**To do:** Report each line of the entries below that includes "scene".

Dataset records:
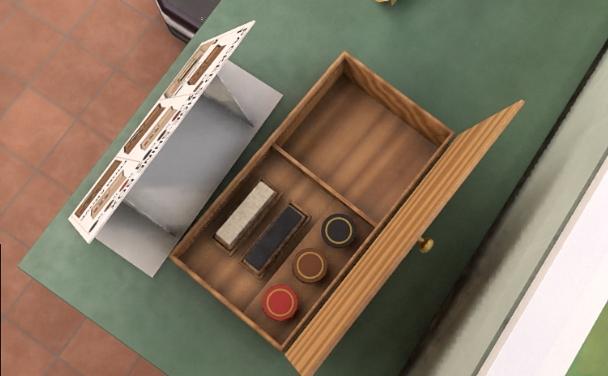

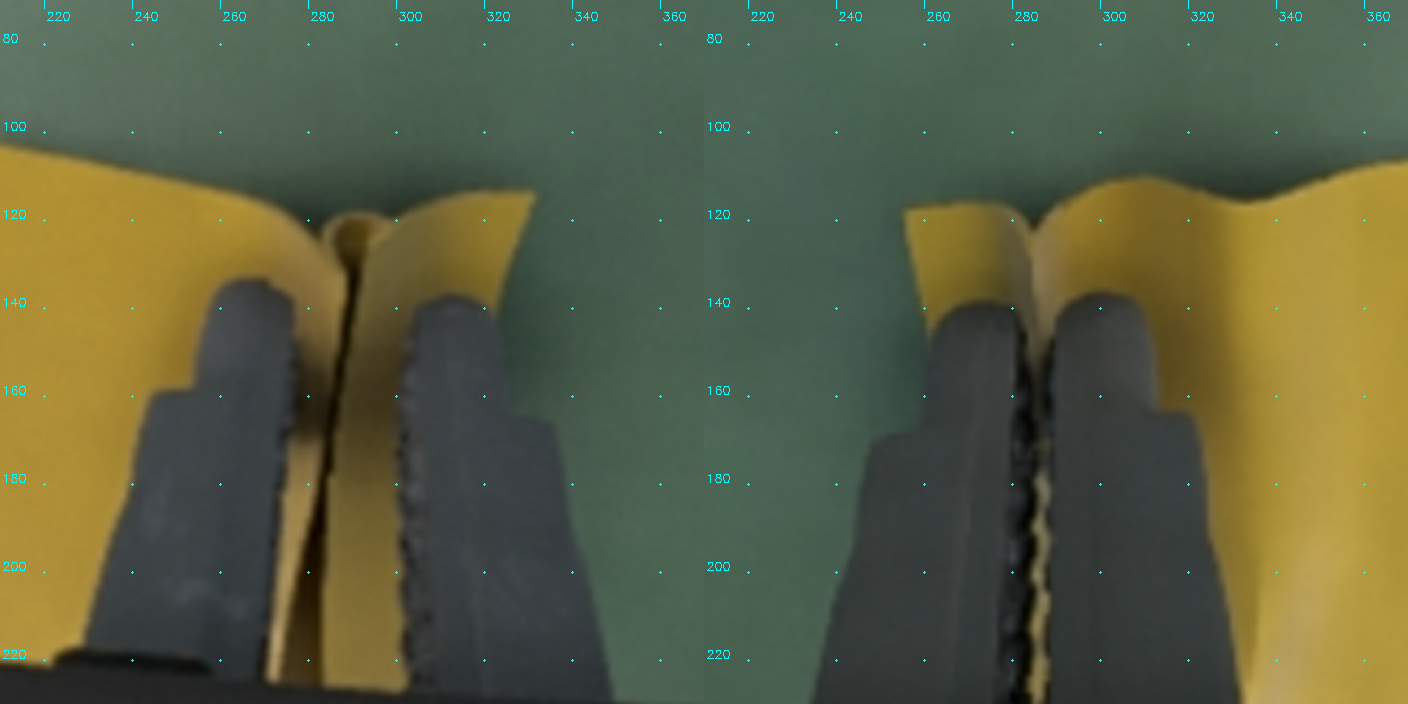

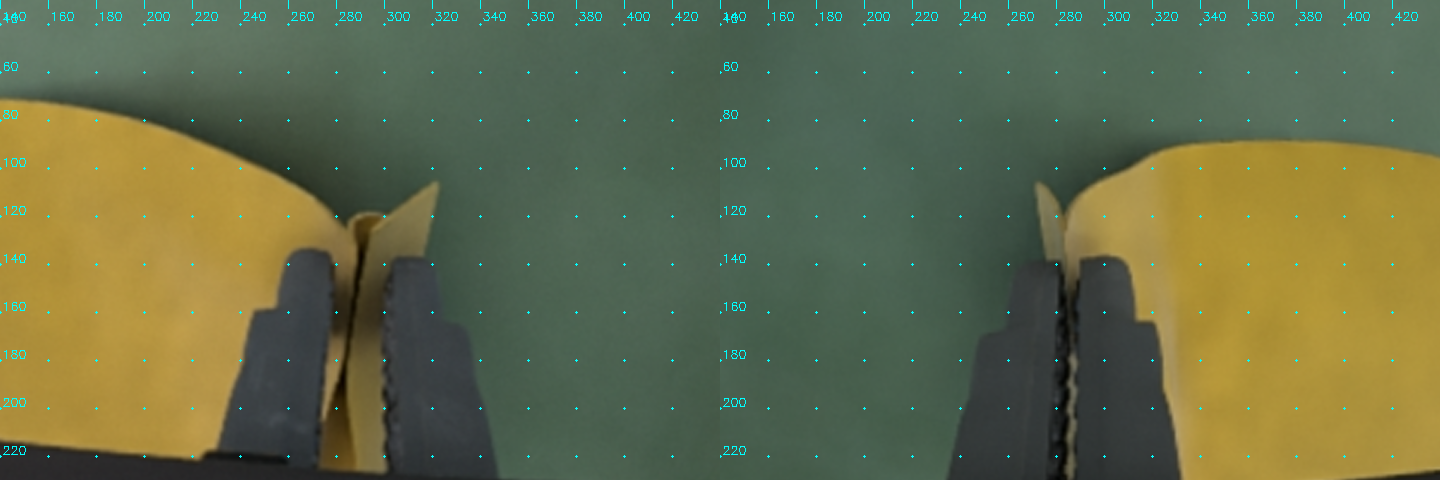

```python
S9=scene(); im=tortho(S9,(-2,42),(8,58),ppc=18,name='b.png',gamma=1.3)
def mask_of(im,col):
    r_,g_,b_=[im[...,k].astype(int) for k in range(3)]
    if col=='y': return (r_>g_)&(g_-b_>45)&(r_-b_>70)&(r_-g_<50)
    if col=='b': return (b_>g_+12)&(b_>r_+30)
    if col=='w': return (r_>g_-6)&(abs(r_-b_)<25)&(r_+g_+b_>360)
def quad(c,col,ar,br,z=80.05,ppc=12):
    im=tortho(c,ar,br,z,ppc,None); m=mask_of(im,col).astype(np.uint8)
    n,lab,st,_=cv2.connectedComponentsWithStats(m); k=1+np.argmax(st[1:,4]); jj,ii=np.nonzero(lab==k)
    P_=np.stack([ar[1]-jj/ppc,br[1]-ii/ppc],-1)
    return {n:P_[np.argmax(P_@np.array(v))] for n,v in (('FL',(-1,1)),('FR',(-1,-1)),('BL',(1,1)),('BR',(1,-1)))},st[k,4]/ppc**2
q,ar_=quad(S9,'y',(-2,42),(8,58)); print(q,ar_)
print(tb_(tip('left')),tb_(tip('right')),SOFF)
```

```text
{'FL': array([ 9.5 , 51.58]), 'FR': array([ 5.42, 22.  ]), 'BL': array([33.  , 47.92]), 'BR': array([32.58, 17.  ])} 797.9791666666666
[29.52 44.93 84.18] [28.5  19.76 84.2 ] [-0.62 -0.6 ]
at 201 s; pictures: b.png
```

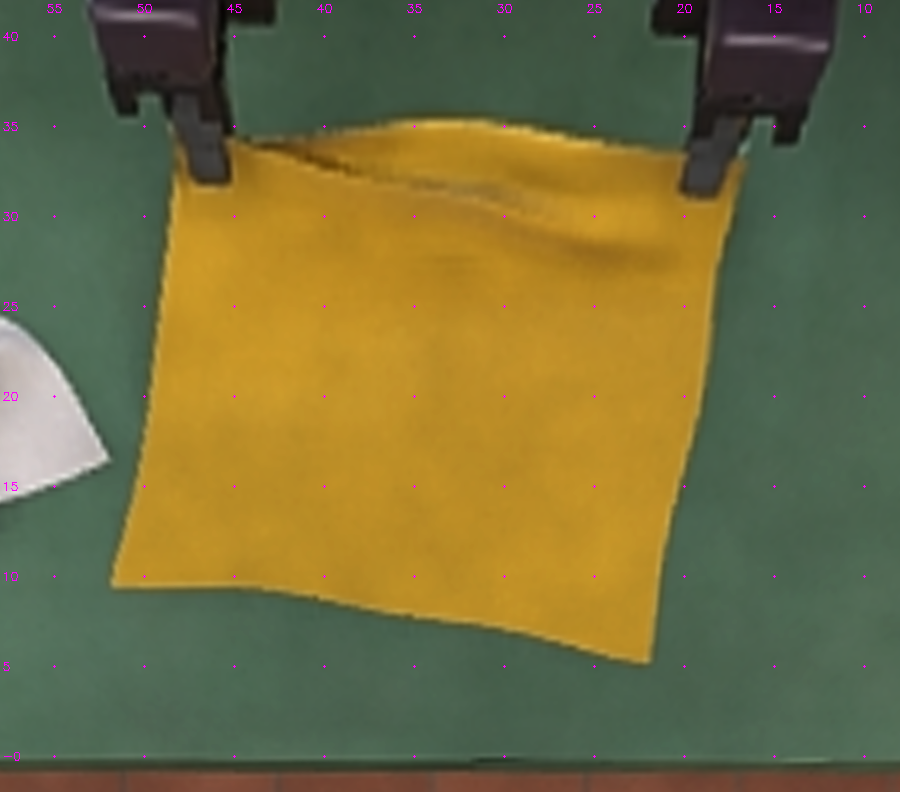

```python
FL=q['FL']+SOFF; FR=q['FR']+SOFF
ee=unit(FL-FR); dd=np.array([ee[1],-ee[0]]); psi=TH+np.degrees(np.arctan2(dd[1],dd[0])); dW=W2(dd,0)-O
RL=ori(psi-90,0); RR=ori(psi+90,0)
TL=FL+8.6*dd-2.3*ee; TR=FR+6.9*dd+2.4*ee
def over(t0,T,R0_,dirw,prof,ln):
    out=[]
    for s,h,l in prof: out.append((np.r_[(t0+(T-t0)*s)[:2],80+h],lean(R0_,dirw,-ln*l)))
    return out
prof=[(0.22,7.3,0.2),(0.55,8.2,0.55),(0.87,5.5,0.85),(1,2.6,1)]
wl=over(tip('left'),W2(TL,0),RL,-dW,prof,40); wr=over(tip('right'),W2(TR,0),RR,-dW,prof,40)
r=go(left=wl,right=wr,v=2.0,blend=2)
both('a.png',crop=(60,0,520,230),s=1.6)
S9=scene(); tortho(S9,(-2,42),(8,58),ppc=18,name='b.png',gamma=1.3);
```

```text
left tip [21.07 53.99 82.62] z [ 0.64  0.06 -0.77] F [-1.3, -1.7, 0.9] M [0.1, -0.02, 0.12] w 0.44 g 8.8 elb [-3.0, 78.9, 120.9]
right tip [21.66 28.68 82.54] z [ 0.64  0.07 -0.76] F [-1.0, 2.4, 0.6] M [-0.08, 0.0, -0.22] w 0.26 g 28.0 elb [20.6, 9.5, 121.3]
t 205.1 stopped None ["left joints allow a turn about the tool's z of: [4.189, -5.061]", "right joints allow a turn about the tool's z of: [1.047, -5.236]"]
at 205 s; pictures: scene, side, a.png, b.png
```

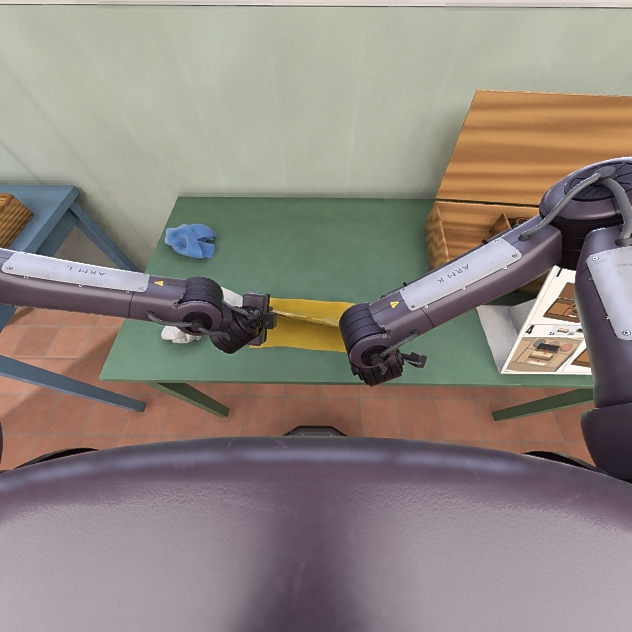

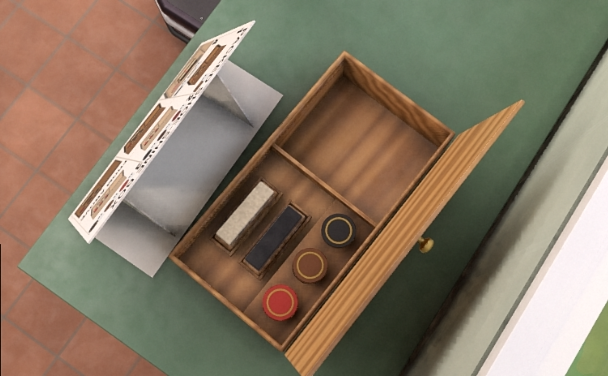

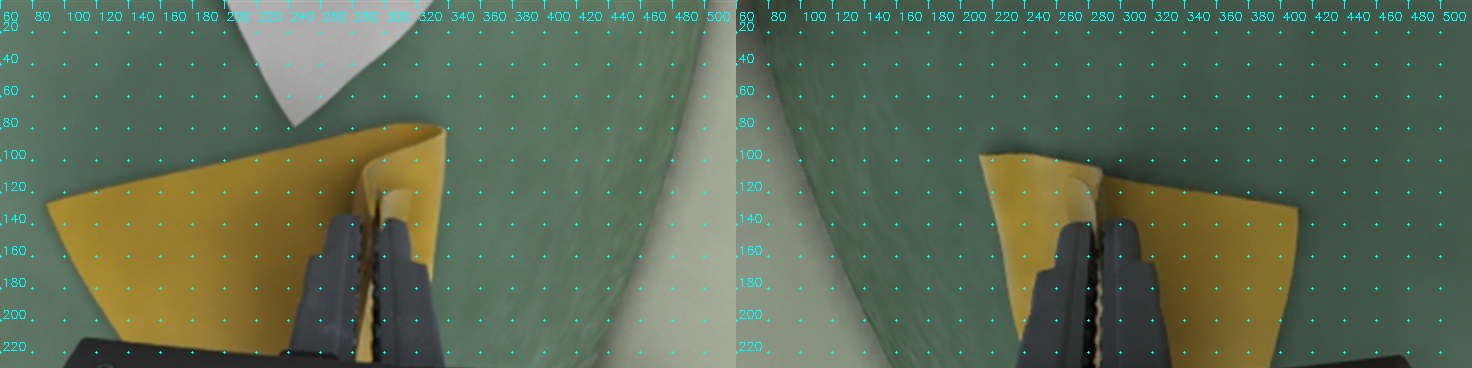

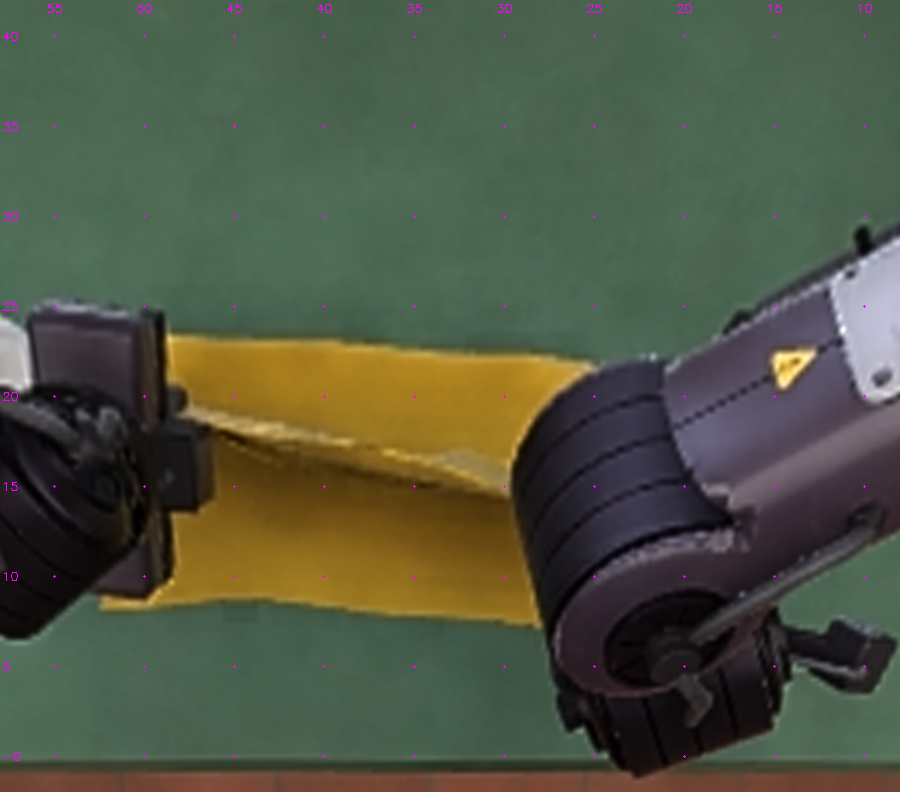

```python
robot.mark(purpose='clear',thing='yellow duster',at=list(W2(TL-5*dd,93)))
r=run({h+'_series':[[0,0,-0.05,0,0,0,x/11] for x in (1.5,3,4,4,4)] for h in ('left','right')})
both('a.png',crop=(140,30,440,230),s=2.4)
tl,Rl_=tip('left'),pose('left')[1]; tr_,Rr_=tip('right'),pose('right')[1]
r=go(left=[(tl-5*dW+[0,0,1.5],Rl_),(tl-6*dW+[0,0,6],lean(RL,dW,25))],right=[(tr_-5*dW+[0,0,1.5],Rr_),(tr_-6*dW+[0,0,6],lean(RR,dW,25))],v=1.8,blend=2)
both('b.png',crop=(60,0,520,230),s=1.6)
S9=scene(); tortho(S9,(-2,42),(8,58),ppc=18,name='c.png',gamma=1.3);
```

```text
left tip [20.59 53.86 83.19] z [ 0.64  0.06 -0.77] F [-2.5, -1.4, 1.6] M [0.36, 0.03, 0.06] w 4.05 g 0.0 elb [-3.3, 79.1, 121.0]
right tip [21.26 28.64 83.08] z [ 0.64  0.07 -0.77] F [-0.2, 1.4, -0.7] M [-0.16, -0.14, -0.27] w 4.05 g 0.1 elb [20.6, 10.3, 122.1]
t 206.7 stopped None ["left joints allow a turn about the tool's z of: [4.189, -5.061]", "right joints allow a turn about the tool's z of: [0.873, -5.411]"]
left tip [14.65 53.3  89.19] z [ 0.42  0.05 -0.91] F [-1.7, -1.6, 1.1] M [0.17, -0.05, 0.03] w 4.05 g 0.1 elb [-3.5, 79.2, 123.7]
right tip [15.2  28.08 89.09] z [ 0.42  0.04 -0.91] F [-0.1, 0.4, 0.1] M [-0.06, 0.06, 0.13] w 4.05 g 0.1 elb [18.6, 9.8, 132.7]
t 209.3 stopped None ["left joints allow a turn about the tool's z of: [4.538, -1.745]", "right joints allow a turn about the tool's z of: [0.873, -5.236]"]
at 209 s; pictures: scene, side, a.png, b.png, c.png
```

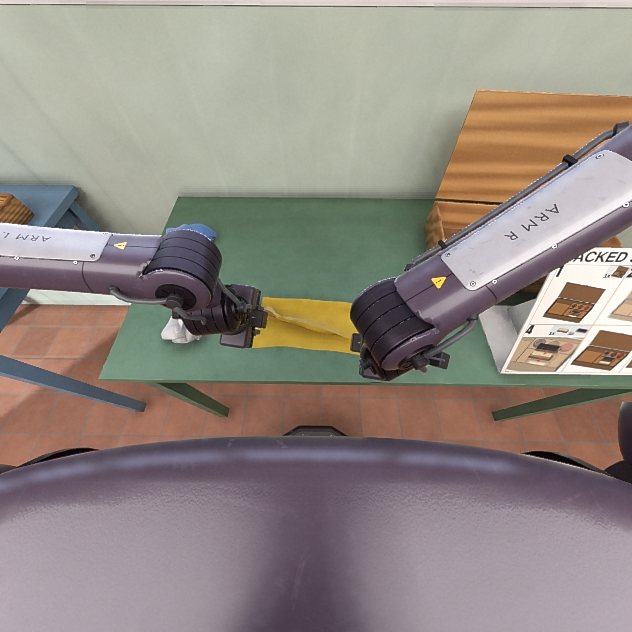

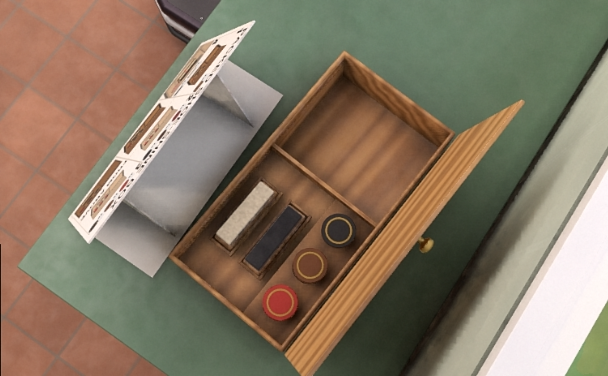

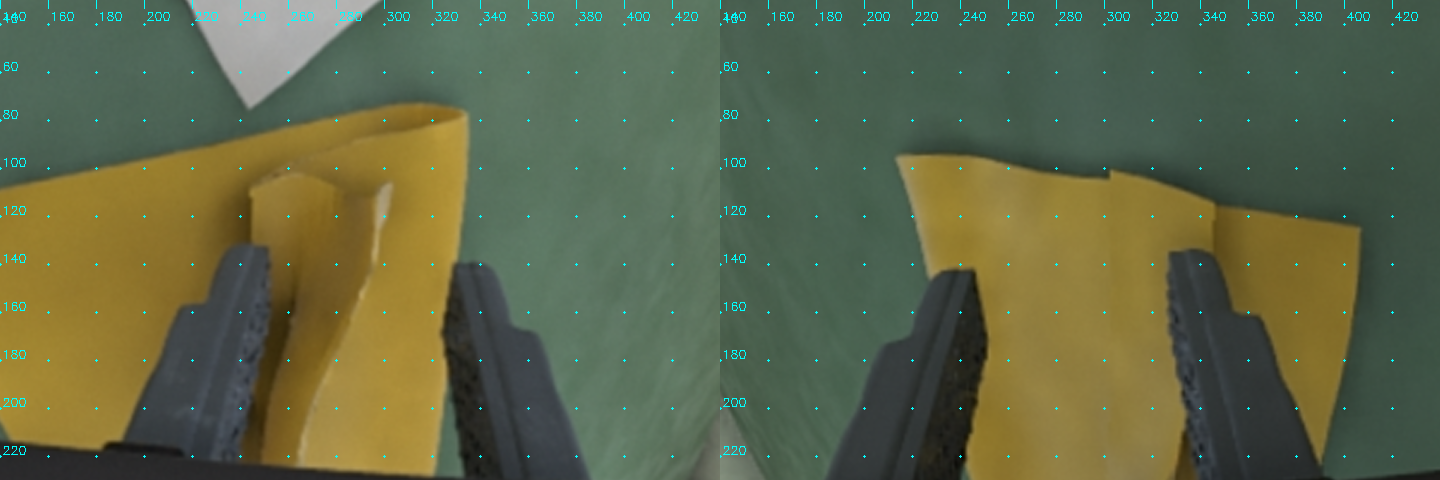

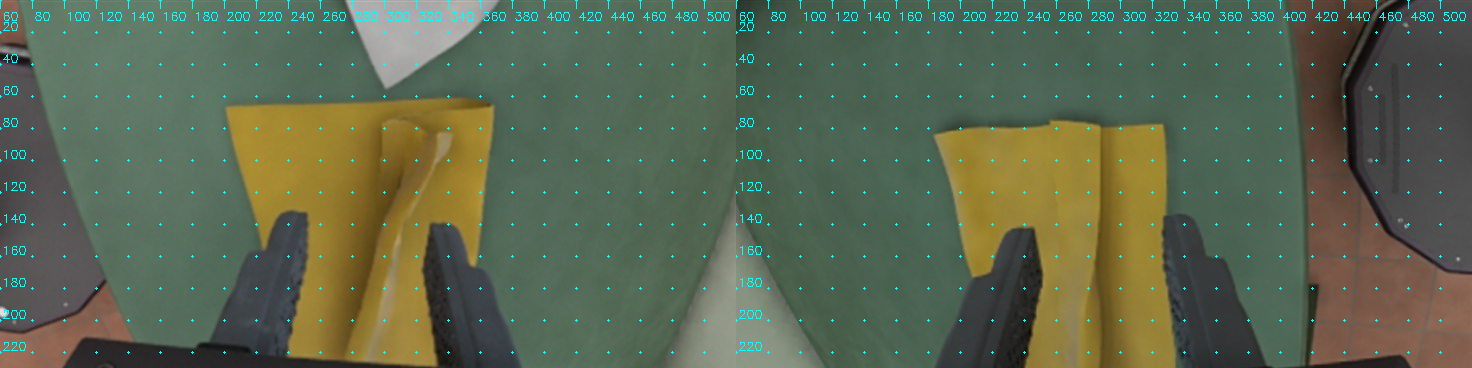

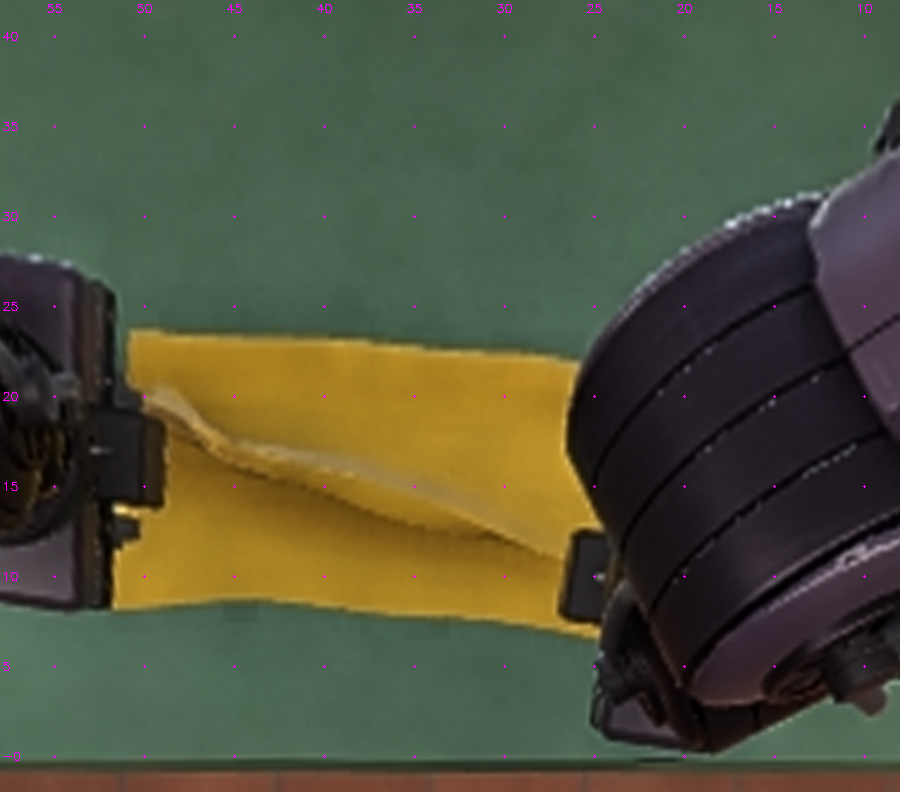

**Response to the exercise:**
S9=scene(); im=tortho(S9,(-2,42),(8,58),ppc=18,name='b.png',gamma=1.3)
S9=scene(); tortho(S9,(-2,42),(8,58),ppc=18,name='b.png',gamma=1.3);
at 205 s; pictures: scene, side, a.png, b.png
S9=scene(); tortho(S9,(-2,42),(8,58),ppc=18,name='c.png',gamma=1.3);
at 209 s; pictures: scene, side, a.png, b.png, c.png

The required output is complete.